I've been on an intense zero waste mission lately. Can I pickle this?! Can I purée this?! In our kitchen, we may not be in a place where we can break down whole animals, BUT we are in a position where we can use vegetables from leaf to root! This is what I mean by "zero-waste"– using every part of produce possible.
The weekends are my favorite days in the kitchen because I get to sort through the walk-in and make new things out of random bits and pieces. I've also been placing bowls by everyone's prep station and as they put waste in the bowl, I get a general idea on how we can waste less. It also gives me a chance to think creatively by turning waste into something beautiful and delicious!
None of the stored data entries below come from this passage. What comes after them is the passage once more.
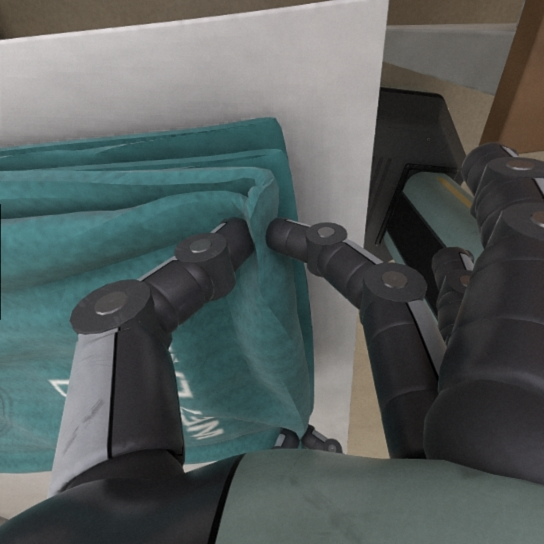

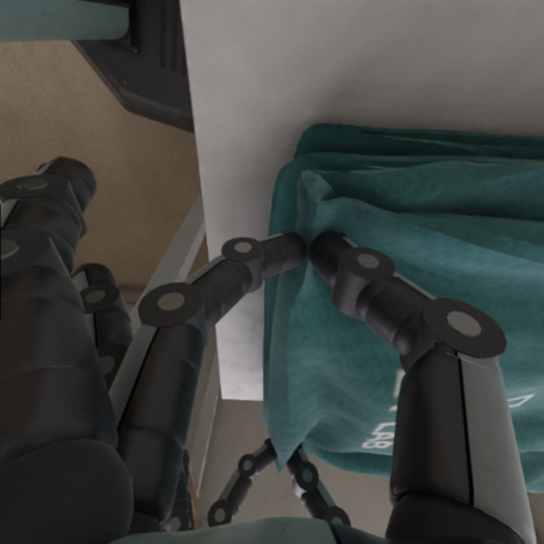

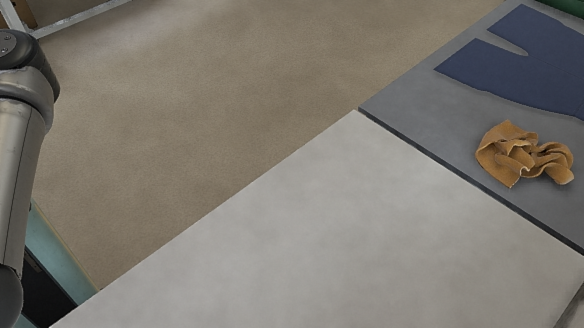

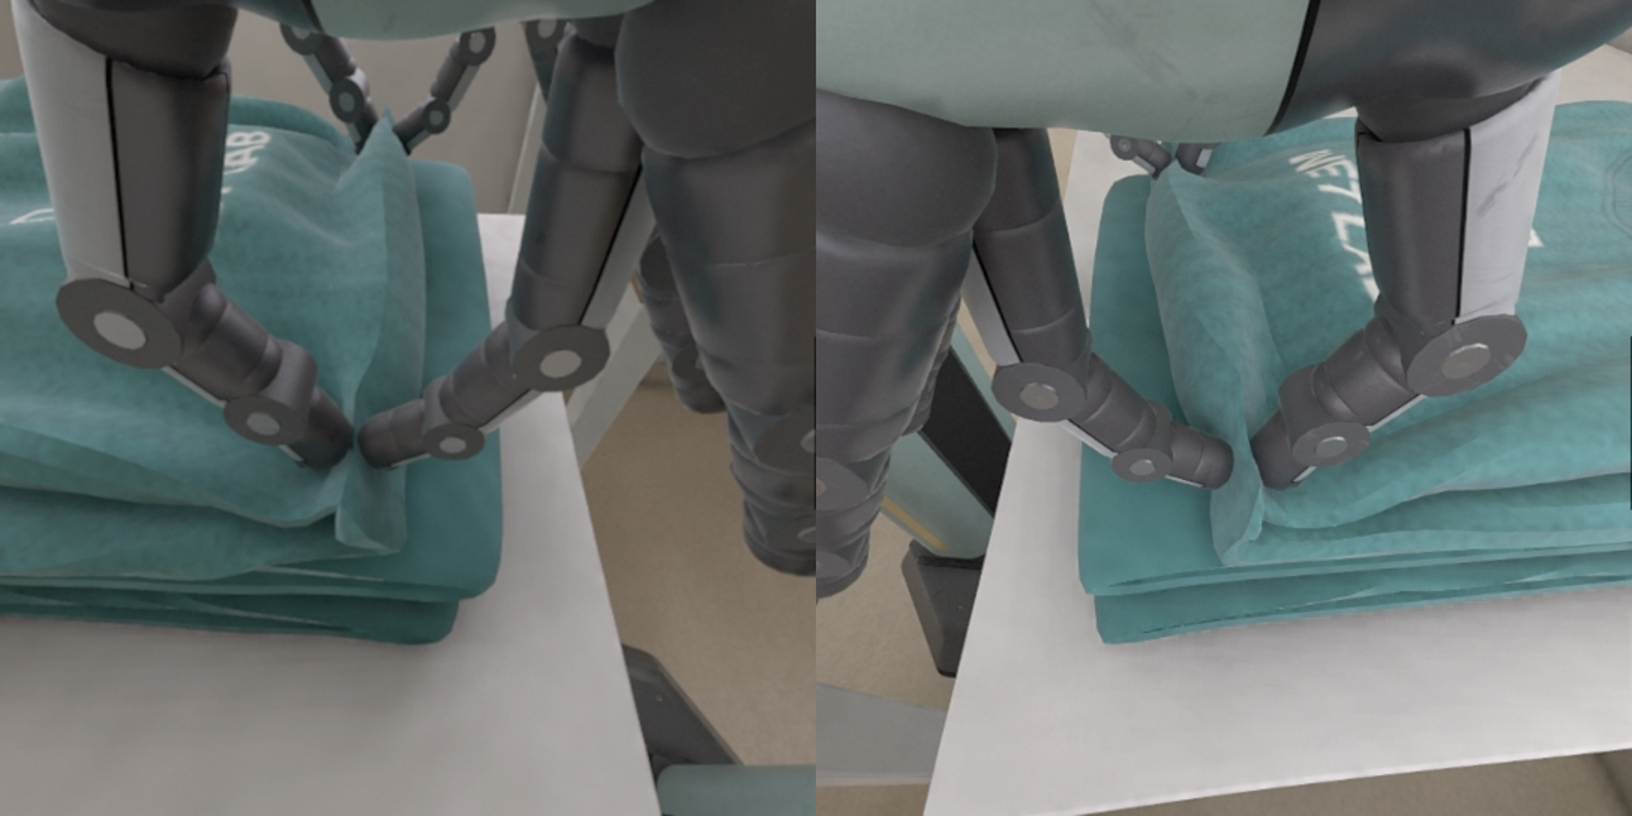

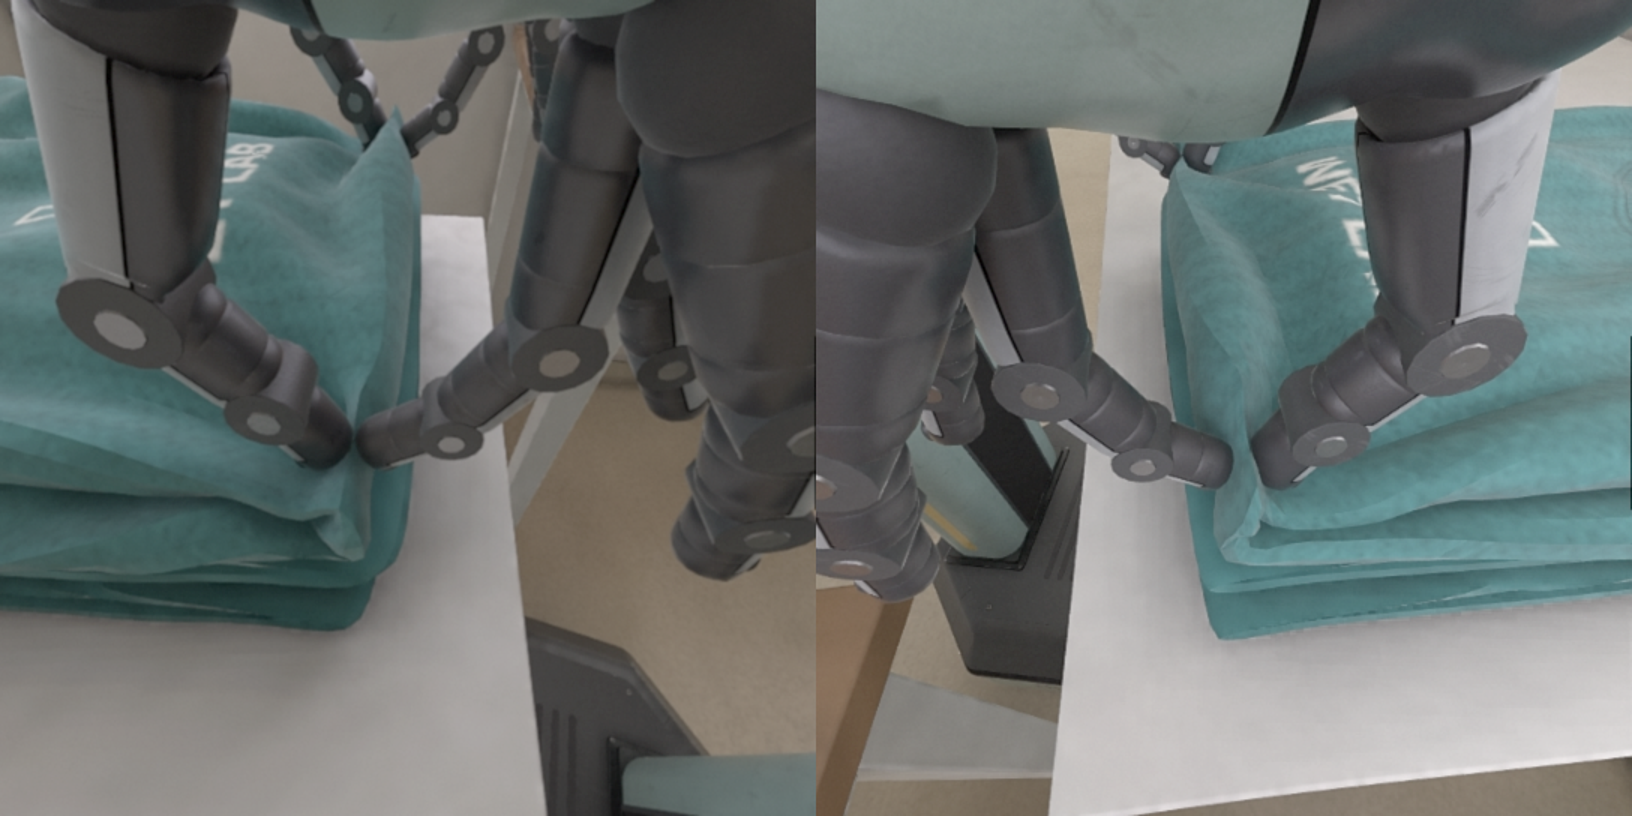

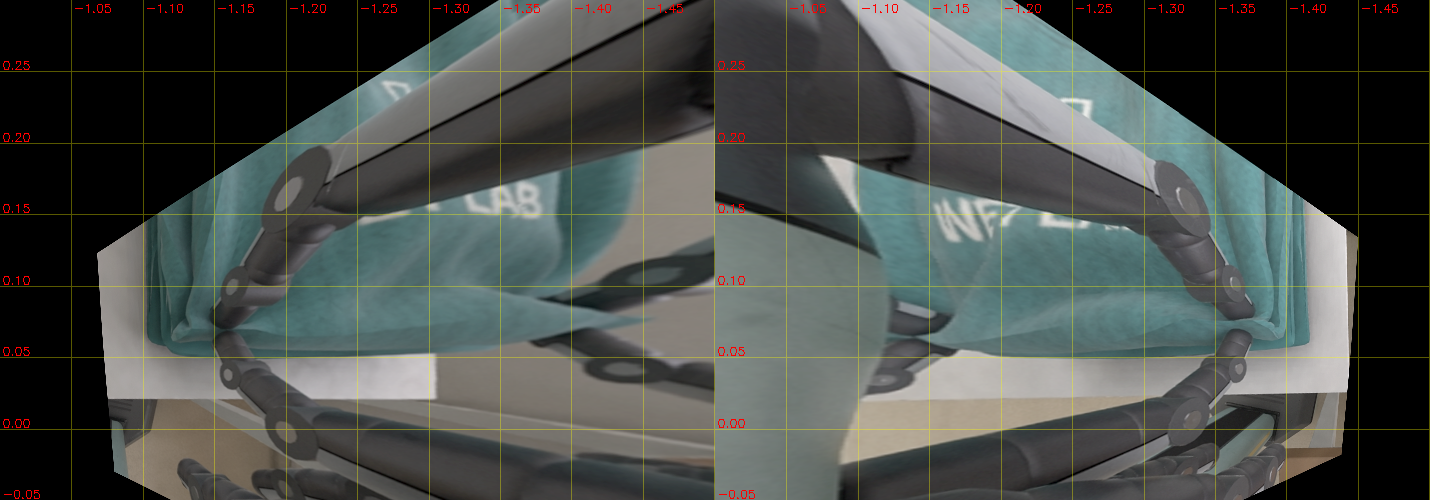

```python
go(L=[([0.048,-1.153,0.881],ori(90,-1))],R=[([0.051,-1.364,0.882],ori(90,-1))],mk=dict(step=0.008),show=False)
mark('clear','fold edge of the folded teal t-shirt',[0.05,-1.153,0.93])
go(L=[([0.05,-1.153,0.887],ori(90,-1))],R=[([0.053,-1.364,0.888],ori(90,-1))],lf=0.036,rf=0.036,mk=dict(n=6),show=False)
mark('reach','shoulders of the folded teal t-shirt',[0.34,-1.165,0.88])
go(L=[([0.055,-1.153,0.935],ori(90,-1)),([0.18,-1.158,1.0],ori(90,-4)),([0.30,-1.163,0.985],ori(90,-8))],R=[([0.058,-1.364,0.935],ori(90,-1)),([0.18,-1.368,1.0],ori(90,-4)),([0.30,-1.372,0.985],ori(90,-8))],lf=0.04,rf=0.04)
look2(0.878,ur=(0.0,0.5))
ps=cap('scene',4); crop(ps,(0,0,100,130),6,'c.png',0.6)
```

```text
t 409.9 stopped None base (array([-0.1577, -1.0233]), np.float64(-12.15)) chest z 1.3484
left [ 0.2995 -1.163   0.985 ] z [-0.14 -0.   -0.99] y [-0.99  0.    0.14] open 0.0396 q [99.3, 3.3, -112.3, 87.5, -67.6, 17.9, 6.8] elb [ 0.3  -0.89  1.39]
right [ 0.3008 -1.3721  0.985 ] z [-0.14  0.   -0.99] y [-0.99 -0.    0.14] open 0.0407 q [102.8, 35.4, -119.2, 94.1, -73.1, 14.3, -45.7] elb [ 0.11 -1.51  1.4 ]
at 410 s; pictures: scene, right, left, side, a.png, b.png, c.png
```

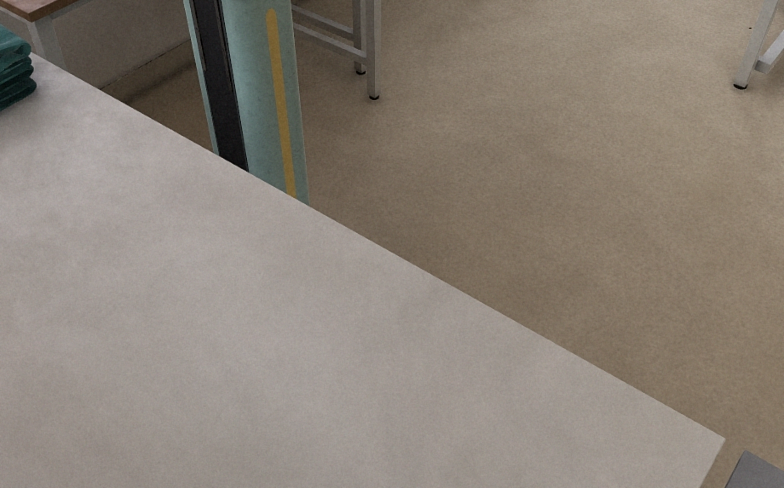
So, today I took JJ Lone Daughter's first of the season Valencia oranges and supremed them and then candied the peel that we can use as cheeseboard or dessert garnish. Then, I tasted these sensational purple radish leaves and thought- earthy, but neutral. Then I got carrot tops and leftover spinach and we made some awesome lemon yogurt dips that are perfectly refreshing for crudités!
Cooking with zero-waste in mind is easier than you think. Produce that looks limp and sad might just need a second chance! Check out my video on Salted on how to revive wilted greens– you'd be surprised on how easy it is!
I know, I know– I get excited about the little things. But this zero-waste mission feels very purposeful to me as a chef. Our New Year's Resolution is to cook with zero-waste in mind! What can you turn into something new?